• By: Anne Dion

How to Survive Cold and Flu Season: with Bryce Wylde

The leaves are changing and noses are running. It’s that time of year again when hand-washing becomes obsessive. Whether or not you get sick, cold and flu season can be a nightmare just trying to decipher what advice is best to follow. We sat down with Alternative Healthcare Clinician, Bryce Wylde, to get the ultimate low-down on what to do to survive this season.

Wylde’s “Alternative” approach is really an integrative practice: he works alongside other healthcare professionals (medical doctors, Chinese medicine practitioners, or naturopaths) in order to practice what he calls “best medicine” —  a holistic and thorough view of health, unique to each patient and evidence-based.

We asked Wylde for his best tips on getting through cold and flu season. The flu virus generally travels westward around the globe, and considering the record number of people affected in Australia this year, here in Canada we’re bracing ourselves for a storm of sickness.

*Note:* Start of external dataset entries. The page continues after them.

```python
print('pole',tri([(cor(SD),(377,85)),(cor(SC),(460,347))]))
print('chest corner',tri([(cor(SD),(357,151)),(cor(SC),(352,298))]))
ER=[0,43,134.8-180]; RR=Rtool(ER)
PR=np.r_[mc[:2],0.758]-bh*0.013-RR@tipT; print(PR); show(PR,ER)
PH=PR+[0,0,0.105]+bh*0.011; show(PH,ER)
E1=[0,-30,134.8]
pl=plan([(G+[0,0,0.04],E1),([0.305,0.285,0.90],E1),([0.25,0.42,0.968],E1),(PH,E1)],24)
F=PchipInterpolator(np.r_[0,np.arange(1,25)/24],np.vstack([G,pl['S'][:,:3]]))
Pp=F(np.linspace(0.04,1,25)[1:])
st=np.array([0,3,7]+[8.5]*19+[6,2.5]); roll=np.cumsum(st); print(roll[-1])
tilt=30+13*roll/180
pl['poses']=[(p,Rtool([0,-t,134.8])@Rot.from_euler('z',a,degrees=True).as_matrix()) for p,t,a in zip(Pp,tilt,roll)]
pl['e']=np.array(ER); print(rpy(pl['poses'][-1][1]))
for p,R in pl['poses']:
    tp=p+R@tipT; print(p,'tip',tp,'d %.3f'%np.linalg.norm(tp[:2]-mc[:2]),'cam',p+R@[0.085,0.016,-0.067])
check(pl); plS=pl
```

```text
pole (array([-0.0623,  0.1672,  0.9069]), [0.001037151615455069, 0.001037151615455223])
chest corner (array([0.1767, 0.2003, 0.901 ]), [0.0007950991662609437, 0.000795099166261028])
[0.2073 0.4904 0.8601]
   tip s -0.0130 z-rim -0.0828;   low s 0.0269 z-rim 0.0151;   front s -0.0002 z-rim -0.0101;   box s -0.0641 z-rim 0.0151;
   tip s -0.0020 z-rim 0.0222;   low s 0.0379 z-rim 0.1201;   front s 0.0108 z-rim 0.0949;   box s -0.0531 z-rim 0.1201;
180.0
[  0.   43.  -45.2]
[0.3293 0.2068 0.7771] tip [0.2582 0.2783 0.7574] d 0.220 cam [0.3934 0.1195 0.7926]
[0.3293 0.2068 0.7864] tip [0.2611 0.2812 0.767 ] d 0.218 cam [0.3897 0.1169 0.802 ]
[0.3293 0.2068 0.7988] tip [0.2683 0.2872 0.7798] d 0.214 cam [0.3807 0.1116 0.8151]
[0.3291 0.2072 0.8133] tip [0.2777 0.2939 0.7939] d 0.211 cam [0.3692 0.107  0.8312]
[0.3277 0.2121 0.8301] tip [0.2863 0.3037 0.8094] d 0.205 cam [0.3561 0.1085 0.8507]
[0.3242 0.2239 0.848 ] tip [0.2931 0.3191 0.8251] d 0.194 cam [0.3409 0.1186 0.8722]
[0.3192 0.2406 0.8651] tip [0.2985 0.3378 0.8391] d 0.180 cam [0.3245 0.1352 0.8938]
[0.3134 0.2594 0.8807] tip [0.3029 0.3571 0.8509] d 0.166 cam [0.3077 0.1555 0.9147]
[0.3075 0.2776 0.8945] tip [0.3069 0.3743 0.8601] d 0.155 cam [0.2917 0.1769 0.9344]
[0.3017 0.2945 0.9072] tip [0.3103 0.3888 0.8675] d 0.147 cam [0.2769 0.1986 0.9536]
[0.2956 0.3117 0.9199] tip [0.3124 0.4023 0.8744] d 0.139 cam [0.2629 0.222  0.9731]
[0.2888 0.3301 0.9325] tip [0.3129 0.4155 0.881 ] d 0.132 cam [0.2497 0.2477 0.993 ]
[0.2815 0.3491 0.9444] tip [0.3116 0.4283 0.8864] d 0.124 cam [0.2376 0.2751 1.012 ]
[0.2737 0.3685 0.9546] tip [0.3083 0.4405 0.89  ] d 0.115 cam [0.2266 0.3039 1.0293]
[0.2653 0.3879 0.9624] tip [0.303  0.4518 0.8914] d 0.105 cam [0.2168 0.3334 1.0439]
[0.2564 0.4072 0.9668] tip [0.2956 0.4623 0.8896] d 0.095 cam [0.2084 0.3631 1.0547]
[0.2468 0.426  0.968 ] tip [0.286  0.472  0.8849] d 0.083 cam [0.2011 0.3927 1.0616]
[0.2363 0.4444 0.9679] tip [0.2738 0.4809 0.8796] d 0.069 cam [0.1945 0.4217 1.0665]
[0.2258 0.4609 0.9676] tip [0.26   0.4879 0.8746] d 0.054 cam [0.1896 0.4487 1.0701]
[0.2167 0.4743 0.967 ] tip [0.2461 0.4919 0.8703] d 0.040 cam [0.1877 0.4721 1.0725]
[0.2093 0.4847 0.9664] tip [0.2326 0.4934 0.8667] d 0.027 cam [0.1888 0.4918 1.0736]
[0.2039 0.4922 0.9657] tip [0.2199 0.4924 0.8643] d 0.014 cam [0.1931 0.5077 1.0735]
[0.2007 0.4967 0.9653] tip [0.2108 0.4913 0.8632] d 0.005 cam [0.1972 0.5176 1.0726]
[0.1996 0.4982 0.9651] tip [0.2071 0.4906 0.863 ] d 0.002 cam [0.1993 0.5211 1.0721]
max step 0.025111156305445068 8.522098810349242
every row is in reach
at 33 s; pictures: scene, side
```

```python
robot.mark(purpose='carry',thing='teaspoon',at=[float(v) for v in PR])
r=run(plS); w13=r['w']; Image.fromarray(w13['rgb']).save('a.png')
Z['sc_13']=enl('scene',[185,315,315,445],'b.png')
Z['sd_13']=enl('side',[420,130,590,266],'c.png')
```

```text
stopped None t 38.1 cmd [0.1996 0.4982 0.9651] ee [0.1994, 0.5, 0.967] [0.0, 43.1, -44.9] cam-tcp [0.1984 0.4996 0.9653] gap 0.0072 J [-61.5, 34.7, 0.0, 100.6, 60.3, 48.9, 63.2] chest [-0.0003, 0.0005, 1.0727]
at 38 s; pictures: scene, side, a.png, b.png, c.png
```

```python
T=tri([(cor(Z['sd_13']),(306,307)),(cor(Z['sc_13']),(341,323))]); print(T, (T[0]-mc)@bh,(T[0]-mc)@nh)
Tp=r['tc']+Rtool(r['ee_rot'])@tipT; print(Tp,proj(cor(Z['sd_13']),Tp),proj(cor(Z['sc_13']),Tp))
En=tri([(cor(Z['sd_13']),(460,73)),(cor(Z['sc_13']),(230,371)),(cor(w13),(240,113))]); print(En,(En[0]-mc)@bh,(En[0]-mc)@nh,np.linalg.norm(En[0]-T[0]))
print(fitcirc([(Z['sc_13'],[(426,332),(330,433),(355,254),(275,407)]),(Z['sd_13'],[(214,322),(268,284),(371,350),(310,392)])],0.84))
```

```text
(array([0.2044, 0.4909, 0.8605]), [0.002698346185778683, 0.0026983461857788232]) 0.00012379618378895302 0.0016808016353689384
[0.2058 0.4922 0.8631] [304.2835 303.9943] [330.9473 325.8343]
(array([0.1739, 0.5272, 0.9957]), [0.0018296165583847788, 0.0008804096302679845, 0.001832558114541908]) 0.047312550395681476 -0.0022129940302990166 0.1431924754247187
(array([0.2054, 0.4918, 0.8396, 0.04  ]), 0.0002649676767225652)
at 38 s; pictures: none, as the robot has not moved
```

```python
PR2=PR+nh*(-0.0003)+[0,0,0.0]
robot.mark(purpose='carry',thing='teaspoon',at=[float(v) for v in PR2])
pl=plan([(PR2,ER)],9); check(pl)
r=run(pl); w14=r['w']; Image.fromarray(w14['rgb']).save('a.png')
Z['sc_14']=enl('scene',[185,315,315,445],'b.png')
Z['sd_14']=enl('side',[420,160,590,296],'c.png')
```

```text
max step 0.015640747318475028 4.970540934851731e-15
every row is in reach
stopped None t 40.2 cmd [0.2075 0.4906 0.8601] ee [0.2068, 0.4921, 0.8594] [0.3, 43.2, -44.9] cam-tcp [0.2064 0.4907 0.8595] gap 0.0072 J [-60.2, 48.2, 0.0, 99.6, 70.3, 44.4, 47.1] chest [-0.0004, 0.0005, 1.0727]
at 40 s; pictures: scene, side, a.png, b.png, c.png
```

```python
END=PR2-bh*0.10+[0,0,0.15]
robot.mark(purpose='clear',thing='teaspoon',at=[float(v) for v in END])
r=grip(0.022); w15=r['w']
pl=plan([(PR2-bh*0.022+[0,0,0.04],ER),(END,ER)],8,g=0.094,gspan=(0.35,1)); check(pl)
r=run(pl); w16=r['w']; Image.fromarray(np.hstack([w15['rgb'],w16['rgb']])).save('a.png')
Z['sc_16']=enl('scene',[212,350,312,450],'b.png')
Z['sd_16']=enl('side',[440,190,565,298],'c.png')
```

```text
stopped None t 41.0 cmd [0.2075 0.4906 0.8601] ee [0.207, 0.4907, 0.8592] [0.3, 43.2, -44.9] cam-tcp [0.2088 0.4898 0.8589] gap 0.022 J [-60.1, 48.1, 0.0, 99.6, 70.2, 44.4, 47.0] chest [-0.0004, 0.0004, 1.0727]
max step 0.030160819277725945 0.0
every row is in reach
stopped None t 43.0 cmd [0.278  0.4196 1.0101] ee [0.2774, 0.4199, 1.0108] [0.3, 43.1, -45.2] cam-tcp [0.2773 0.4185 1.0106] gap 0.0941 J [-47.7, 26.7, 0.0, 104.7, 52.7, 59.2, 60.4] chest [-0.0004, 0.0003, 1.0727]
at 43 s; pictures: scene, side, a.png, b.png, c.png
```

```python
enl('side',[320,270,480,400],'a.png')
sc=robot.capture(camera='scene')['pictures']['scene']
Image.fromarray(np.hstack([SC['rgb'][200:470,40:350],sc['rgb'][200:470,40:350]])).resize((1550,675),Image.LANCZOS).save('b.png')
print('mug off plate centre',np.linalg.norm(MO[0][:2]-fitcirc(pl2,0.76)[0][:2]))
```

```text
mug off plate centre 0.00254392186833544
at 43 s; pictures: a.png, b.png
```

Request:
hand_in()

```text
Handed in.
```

  1. Diet is one of the most important factors for a healthy immune system: “I ask people to turn towards not just their fruits and vegetables, but spices,” explains Wylde. “Ginger, turmeric, along with onions and garlic — incorporate that into your day-to-day routine, whether it’s a soup or stew, or even a fresh vegetable salad.” Fruits are another important staple during this time of year. “We don’t get enough blue and purple ones,” says Bryce, “they pack a lot of very powerful antioxidants that help to keep a robust immune system.”
  2. Exercise is key to a healthy lifestyle, but a little known fact is that intense training causes you to be temporary immune-compromised for approximately 30 minutes after a workout. It’s important to keep in mind that in the environment of a gym (which is often bacteria-filled) a high intensity workout can put you at risk of catching something.
  3. Sleep is another major part of staying healthy, “but it’s not just about the hours you clock on the pillow,” begins Wylde. “The duration is important but its the deepness of your sleep that is most significant for a healthy immune system.”
  4. Too much stress dampens immune function. “We know that it elevates cortisol, which doesn’t just put on the fat pounds but literally causes an inflammatory state when there’s chronic, long-term, undue stress in the body.”
  5. Finally, Wylde suggests taking supplements to fortify an already-healthy lifestyle. “Supplementation is about introducing something to yourself that goes beyond an already healthy diet.” He names a few that he particularly likes: “oregano oil has good evidence behind it; one of my favourites is cold-fx, which is extract of panax ginseng and has incredible clinical evidence.”

If we follow Bryce Wylde’s expert advice then this season can surely have significantly fewer sniffles. Near the end of our chat, Wylde adds that “getting sick does not define your level of health. The healthiest of us will get ill when we’re faced with a virus or bug that our immune system has never encountered. It’s how quickly you recover which defines health.”